La conferma arriva direttamente dal ministero dell'Economia, in base ad un provvedimento varato lo scorso venerdi 19 marzo dal consiglio dei ministri che elimina la retroattività della norma, permettendo cosi di applicare la disciplina sulle polizze dormienti esclusivamente ai contratti nei quali la prescrizione non era ancora maturata al 28 ottobre 2008 cioè quando non era ancora entrata in vigore tale normativa.
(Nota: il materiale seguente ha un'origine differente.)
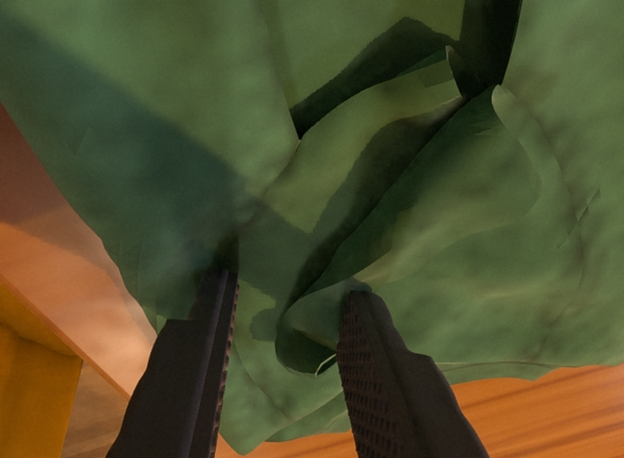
I Fioreavevano deciso di rendere pubblica la loro storia. Leonardo Fiore, 80 anni, di Ivrea, a gennaio del 2005 aveva investito 50 mila euro in una polizza vita delle Poste Italiane denominata 'Campioni". In ottobre, improvvisamente, l'uomo era morto e i suoi eredi, basandosi su una clausola della polizza sottoscritta dallo stesso Fiore e sui consigli forniti dallo stesso personale di Poste, non avevano reclamato il capitale fino a novembre del 2009, data in cui hanno scoperto di essere divenuti loro stessi vittime delle legge entrata in vigore un anno prima, che stabiliva che gli importi dovuti ai beneficiari dei contratti di assicurazione sulla vita non reclamati entro il termine di prescrizione erano destinati ad un Fondo per l'indennizzo dei risparmiatori vittime di frodi finanziarie. Come loro, milioni di ignari titolari dei cosiddetti conti dormienti, erano rimasti 'intrappolati" dalla stessa legge.
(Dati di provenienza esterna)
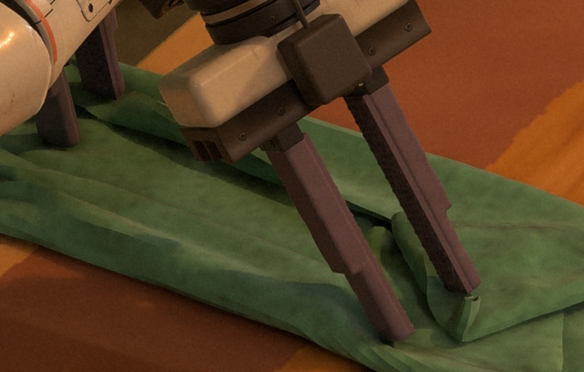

La famiglia Fiore, però, non ha accettato di subire passivamente le disposizioni di una legge che ritenevano ingiusta e, a detta dell'avvocato Paolo Fiorio, del Movimento Consumatori di Torino, «ai limiti dell'illegalità».
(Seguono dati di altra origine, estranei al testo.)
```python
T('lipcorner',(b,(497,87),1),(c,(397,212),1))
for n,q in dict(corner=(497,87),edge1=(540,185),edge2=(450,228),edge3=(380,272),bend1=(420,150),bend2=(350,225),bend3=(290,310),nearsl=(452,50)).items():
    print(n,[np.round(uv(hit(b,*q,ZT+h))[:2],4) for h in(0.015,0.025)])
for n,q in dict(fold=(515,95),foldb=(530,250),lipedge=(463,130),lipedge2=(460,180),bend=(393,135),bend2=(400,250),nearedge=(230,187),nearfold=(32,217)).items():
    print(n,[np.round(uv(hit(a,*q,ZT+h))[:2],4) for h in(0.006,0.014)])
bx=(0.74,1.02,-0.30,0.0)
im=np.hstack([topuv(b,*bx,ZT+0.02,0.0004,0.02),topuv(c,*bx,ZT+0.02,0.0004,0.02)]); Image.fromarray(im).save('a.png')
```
Cosi si sono mobilitati come migliaia di altre persone per venire a capo della vicenda e, a quanto pare, venerdi scorso, qualcosa si è sbloccato. I Fiore riavranno dunque, molto probabilmente, i loro soldi, ed in tempi definiti 'ragionevoli".
E' Claudio Raimondi, Responsabile Marketing di Poste Vita, ad aver dato la buona notizia alla famiglia Fiore. «Come si può leggere sul sito del ministero delle Finanze - conferma Raimondi - è stato apportato un cambiamento alla legge del 2008, in cui rientra anche il caso specifico della famiglia Fiore. Quindi i Fiore verranno liquidati da Poste Vita».
'Tutto è bene quel che finisce bene" si dice, ma i Fiore aspettano a cantare vittoria. «Festeggeremo solo quando riavremo effettivamente in mano i nostri soldi - affermano - ma siamo fiduciosi».